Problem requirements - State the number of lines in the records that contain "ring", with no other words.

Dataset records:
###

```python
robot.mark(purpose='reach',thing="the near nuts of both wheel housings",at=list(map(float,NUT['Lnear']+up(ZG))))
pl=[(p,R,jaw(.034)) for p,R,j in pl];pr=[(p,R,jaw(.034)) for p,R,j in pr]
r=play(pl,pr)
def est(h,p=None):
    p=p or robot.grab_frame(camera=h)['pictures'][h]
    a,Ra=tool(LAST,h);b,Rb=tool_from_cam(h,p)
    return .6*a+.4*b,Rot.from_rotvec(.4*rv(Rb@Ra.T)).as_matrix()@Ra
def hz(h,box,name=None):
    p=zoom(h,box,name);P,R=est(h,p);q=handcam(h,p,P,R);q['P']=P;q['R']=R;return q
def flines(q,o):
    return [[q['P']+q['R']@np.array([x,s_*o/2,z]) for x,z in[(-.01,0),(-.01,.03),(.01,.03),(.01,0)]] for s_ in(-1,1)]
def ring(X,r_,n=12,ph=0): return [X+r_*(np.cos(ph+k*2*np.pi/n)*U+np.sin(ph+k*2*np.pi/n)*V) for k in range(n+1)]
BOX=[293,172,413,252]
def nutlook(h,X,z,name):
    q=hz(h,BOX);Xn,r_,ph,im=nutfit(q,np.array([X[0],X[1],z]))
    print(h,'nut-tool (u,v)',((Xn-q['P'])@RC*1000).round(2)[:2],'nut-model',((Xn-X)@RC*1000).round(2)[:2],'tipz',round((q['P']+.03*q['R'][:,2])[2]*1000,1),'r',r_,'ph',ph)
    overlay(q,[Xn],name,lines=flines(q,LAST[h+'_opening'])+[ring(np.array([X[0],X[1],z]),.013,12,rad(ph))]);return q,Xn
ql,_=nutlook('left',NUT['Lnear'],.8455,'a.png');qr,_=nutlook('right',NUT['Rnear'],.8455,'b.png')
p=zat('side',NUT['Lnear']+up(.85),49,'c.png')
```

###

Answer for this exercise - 2